Tuesday, November 5, 2019

Teaching Drawing


Teaching drawing can be daunting, mostly due to our preconceived ideas of what drawing is. My course, ‘Exploring Drawing and Illustration’ has a strong emphasis on the ‘exploring’ part of the title.

Within the sessions learners explore drawing techniques. There is a focus on ensuring that learners understand the techniques, and the processes attached to them. Time is also taken to explore artists, analysing and applying their practices to the learners’ own work and exploring materials to create new, original works (Anderson and Krathwohl, 2001). I believe that it is only through this tri-exploration, which has parallels to Aristotle’s’ ideas around; theoria (thinking), poiesis (making), and praxis (doing) (Smith, 1999, 2011) that learners’ can engage in one unified process which allows them to develop their creative outcomes (Gadamer 1979).

Praxis takes place with the engagement in set drawing activities. Each designed to encourage learners start to explore drawing in new ways.
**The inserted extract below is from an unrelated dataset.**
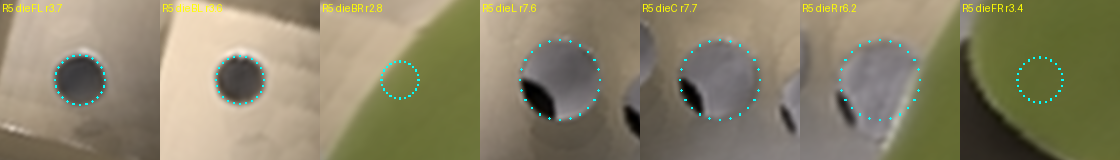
By building on these techniques and using formative assessments, including peer and self-assessment, learners can master skills and develop their drawing (Bloom, 1971).



Drawing Activities:

Quick fire line drawing; creating a drawing of a still life with different line drawing techniques within short time periods of 30seconds, 1minute, 2minutes, 5minutes and 10minutes.


Doodling; inspired by Chris Riddell’s ‘A Doodle A Day’ (Riddell, 2015), learners are asked to complete six doodles without a direct reference point; a house, a crowd of people, flowers, a dog, a cup cake and a fish on a bike.


Drawing without a pencil; using tape or sting to execute line drawings allows learners to become freer in their drawing – and can be particularly beneficial when working with continuous line, as the materiality lends itself to be continuous, unlike a pencil which is easily took off a page.


Grid drawing; allowing learners to concentrate on sections of imagery for 1:1 scale drawing and increased scale drawings.




Large scale group drawing; taking away the hones of being the sole artist of a piece of art.




The engagement in praxis allows the learners to develop a critical awareness of their own art practice, allowing for doing and reflection to take place at the same time. Letting learners to analyses their actions and make alterations in real-time. This results in progress being made. This has clear links to Kolb’s’ experiential learning cycle of; doing, reviewing, learning, planning (1984).

While there are benefits in each of Aristotle’s categories, there is definitely something to be said about just ‘doing’ as a means of research and reflection that I find particularly conductive of learning and that sit alongside pedagogical theories of learning, such as Dale’s Cone of Experience, which in similar terms suggests that doing real things is a far superior way of learning, than say just reading about the subject (Dale, 1969). Creative subjects lend themselves well to this type of learning as so much of the session is taken up with the practical activities which embed this naturally.
To conclude, while teaching drawing can be daunting by drawing on educational pedagogies and finding the value in different types of knowledge the structure to teach the skill begins to fall into place.


References


Anderson, L.W., Krathwohl and Bloom, B.S. (2001) A taxonomy for learning, teaching, and assessinga revision of Bloom's taxonomy of educational objectives. Longman.

Bloom, B.S. (1971) Mastery Leaning. New York: Holt, Rinehart & Winston.

Dale, E. (1969) Audiovisual Methods in Teaching. 1969, NY: Dryden Press.

Gadamer, H-G. (1979). Truth and Method. London: Sheed and Ward.

Kolb, D. A. (1984) Experiential Learning. Englewood Cliffs, NJ. Prentice Hall.

Riddell, C. (2015) A Doodle a Day. Macmillan Children's Books; Main Market edition.

Smith, M. K. (1999, 2011) What is praxis? Encyclopaedia of Informal Education. [accessed 27/11/19].